Despite the problems, the industry has good growth potential due to steady increase in sugar consumption, retail boom and diversification into areas such as power generation and production of ethanol. In addition to this, strong possibilities exist for counter trade, if the Government designs and develops sugar industry-oriented policies. With this background, an attempt has been made to examine the problems and prospects of sugar industry in India.
Sugar Industry in India is well developed with a consumer base of more than billions of people. It is also the second largest producer of sugar in the world. There are around 45 million of sugarcane growers in India and a larger portion of rural labourers in the country largely rely upon this industry. Sugar Industry is one of the agricultural based industries. In India it is the second largest agricultural industry after.
Forced by the severe domestic shortages and abnormally high sugar prices since beginning of 2009, the Government of India (GOI) took several measures to relax import restrictions to augment domestic supplies. On February 17, 2009 the government relaxed the norms for duty free imports of raw sugar under the advance licensing scheme (ALS) exempting future export commitments from actual user conditions for raw sugar imports during February 17, 2009, the government allowed mills to import raw sugar at zero duty under the open general license (no future export commitments).
The government also allowed select State Trading Enterprises (STEs) to import white sugar at zero duty. Subsequently, on July 31, 2009, the government allowed duty free imports of white sugar by traders and processors until November 31, 2009. Through a series of notifications the GOI has extended the duty free imports of raw sugar and white sugar up to December 31, 2010.
The GOI has also exempted imported sugar, both raw sugar and white sugar, from the levy sugar obligation and the market quota release system, applicable to domestic sugar. With the sugar prices easing, there is an increasing pressure from the local industry to re-impose the import duties on white and raw sugar, and reverting back to the old import policy regime. Currently, the GOI does not allow exports of sugar and or provide any export incentive (transport subsidy) for sugar.

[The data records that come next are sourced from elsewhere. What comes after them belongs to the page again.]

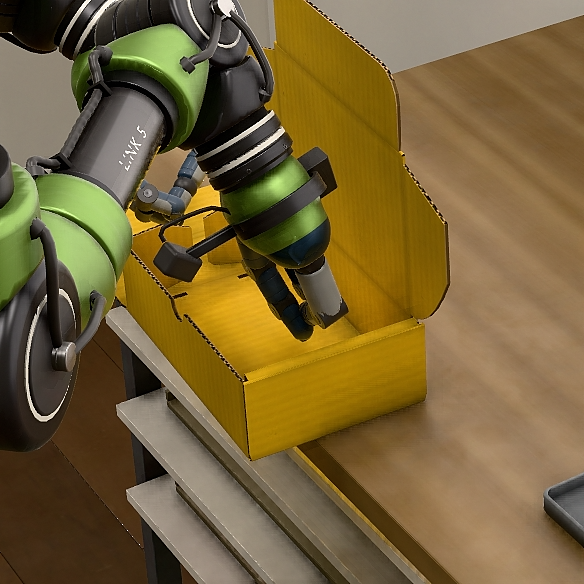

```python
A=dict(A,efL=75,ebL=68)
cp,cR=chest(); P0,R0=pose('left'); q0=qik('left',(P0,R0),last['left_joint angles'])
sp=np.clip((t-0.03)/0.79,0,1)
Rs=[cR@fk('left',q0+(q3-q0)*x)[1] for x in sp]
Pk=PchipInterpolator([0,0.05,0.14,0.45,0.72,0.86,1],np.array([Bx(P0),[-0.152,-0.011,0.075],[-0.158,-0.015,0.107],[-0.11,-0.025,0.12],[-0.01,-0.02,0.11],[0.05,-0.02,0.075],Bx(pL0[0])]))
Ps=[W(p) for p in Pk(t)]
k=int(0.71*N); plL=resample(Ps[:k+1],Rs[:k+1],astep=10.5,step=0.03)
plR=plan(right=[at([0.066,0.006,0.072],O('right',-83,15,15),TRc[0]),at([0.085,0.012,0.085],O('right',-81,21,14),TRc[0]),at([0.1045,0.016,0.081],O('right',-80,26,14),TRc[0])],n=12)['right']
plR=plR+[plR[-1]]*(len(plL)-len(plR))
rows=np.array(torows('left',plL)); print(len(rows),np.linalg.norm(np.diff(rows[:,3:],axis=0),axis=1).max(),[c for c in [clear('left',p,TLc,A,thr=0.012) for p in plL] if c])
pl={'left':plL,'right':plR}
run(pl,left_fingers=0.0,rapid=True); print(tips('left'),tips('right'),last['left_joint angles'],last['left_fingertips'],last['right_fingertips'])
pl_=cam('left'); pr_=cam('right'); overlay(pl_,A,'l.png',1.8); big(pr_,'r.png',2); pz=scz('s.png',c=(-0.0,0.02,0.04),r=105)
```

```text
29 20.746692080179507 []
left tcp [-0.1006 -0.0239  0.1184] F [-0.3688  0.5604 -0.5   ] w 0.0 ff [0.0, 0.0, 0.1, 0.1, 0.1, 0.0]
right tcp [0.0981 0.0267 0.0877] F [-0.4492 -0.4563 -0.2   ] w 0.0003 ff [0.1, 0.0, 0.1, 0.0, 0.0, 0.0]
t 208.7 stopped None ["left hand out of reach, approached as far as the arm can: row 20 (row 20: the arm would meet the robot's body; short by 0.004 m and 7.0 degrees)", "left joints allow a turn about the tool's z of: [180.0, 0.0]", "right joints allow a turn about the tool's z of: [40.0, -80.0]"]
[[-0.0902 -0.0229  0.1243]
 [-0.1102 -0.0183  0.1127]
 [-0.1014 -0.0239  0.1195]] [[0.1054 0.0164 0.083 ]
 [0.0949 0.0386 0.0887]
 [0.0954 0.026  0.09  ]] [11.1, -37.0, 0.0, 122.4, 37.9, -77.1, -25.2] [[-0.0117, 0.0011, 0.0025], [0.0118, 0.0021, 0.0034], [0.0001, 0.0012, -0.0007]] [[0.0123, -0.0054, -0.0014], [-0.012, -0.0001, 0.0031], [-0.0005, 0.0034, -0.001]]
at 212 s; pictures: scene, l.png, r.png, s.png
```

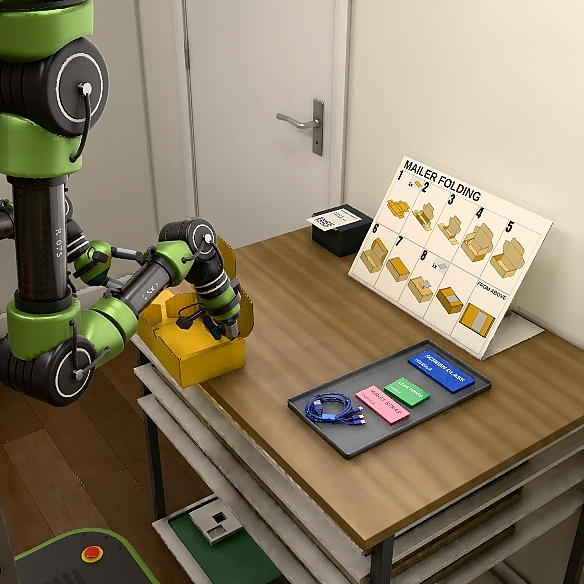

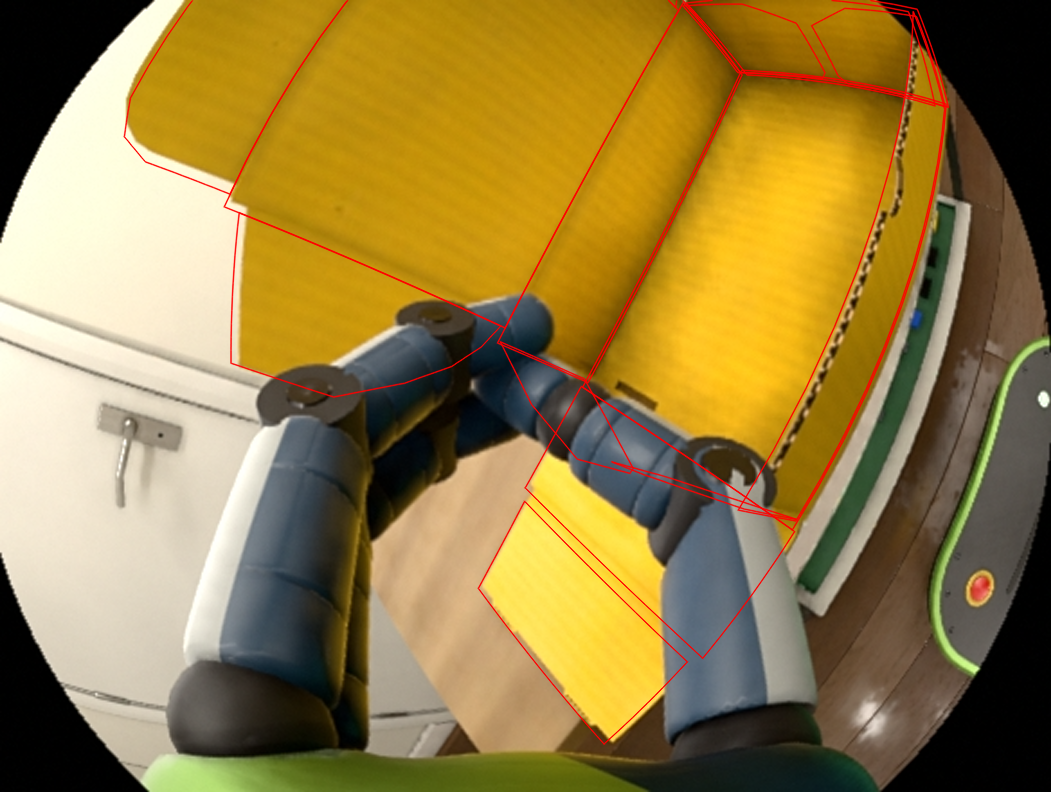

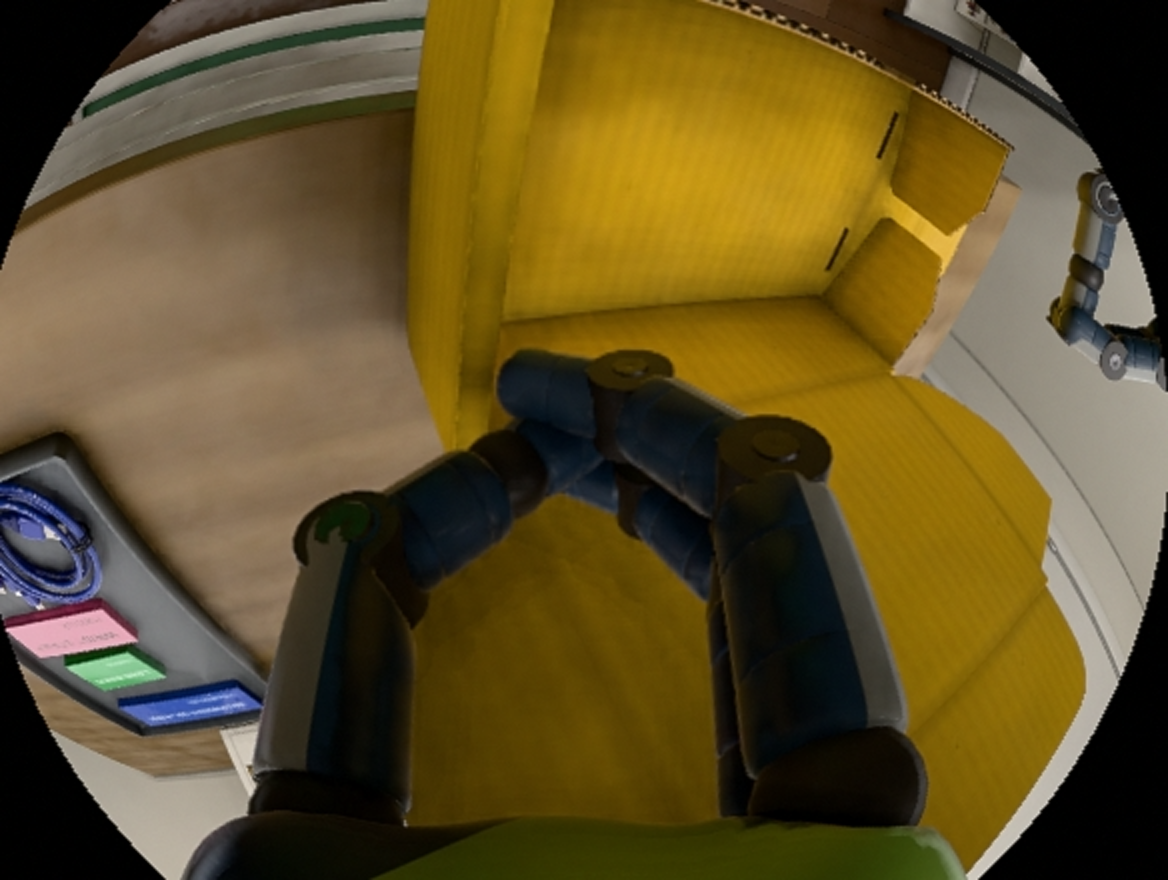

Sugarcane Production and Pricing Policy:
The Government of India (GOI) supports research, development, training of farmers and transfer of new varieties and improved production technologies (seed, implements, pest management) to growers in its endeavour to raise cane yields and sugar recovery rates. The Indian Council of Agricultural Research (ICAR) conducts sugarcane research and development at the national level.
State agricultural universities, regional research institutions, and state agricultural extension agencies support these efforts at the regional and state levels. The central and state governments also support sugarcane growers by ensuring finance and input supplies at affordable prices.

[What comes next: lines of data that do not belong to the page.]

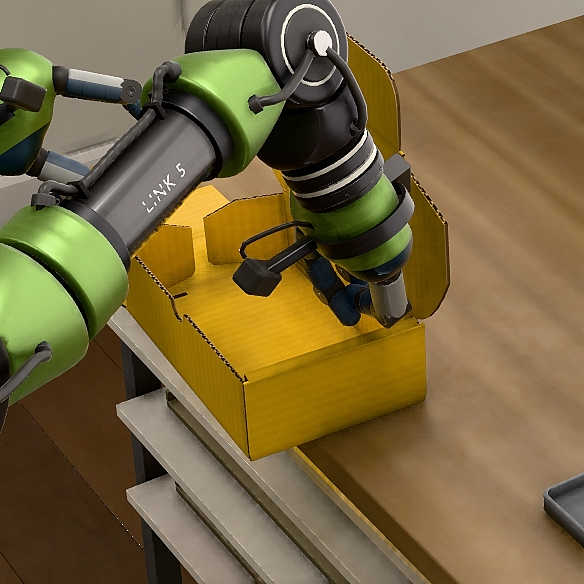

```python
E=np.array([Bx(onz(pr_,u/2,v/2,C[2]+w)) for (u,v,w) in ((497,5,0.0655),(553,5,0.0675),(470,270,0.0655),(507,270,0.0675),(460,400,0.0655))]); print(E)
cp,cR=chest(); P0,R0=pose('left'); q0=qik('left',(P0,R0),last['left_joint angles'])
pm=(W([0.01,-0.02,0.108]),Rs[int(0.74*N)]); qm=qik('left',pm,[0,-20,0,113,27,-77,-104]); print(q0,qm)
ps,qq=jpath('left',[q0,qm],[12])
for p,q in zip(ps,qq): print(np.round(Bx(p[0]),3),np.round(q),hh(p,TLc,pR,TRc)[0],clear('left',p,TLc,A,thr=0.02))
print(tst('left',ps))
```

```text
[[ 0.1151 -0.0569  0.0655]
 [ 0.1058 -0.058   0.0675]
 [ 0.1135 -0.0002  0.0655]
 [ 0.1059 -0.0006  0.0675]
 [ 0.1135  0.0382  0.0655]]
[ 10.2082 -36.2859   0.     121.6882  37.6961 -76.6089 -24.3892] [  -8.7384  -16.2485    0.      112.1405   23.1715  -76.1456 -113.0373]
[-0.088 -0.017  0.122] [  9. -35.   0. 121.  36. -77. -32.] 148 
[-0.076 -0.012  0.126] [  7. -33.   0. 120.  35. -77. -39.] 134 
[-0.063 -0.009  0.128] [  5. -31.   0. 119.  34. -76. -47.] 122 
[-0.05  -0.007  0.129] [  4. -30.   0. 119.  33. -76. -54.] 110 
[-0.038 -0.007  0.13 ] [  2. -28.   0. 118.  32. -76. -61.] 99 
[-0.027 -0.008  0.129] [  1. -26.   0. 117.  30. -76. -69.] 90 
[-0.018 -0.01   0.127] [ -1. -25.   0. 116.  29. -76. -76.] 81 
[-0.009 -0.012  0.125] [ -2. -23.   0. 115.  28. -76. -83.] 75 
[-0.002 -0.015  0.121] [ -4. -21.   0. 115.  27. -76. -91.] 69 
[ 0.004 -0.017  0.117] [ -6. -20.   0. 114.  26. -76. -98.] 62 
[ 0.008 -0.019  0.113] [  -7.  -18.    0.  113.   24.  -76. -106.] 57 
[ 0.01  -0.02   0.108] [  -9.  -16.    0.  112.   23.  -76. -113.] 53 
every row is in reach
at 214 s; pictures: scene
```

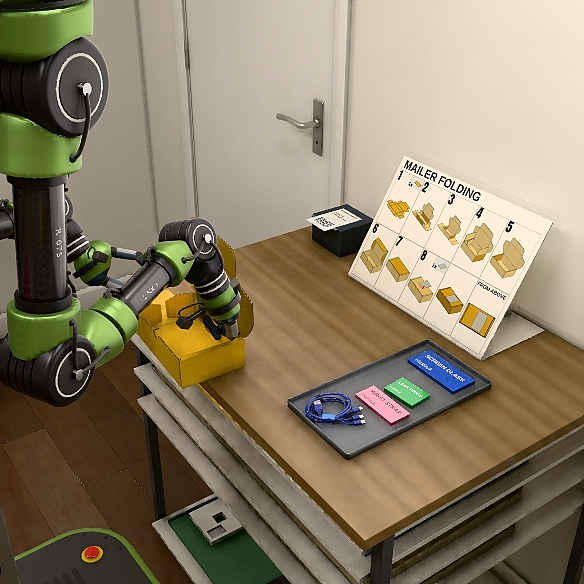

The GOI establishes a Minimum Support Price (MSP) for sugarcane on the basis of recommendation by the Commission for Agricultural Costs and Prices (CACP) and after consulting State Governments and associations of the sugar industry and cane growers.
Last year the GOI announced a new system of Fair and Remunerative Price (FRP) that would links the cane price with sugar price realization by the sugar mills. Several state governments further augment the MSP/FRP, typically by 20-25 per cent, due to political compulsions rather than market pricing.
Sugar Production and Marketing Policy:
The GOI levies a fee of Rs.240 ($5.33) per ton of sugar produced by mills to raise a Sugarcane Development Fund (SDF), which is used to support research, extension, and technological improvement in the sugar sector. The SDF is also often used to support sugar buffer-stocks operations, provide a transport subsidy for sugar exports, and provide an interest subsidy on loans for the installation of power generation and ethanol production plants. In March 2008, the GOI enacted the Sugar Development Fund (Amendment) Bill, 2008 that enables the government to include the use of the funds for debt restructuring and soft loans to the sugar mills.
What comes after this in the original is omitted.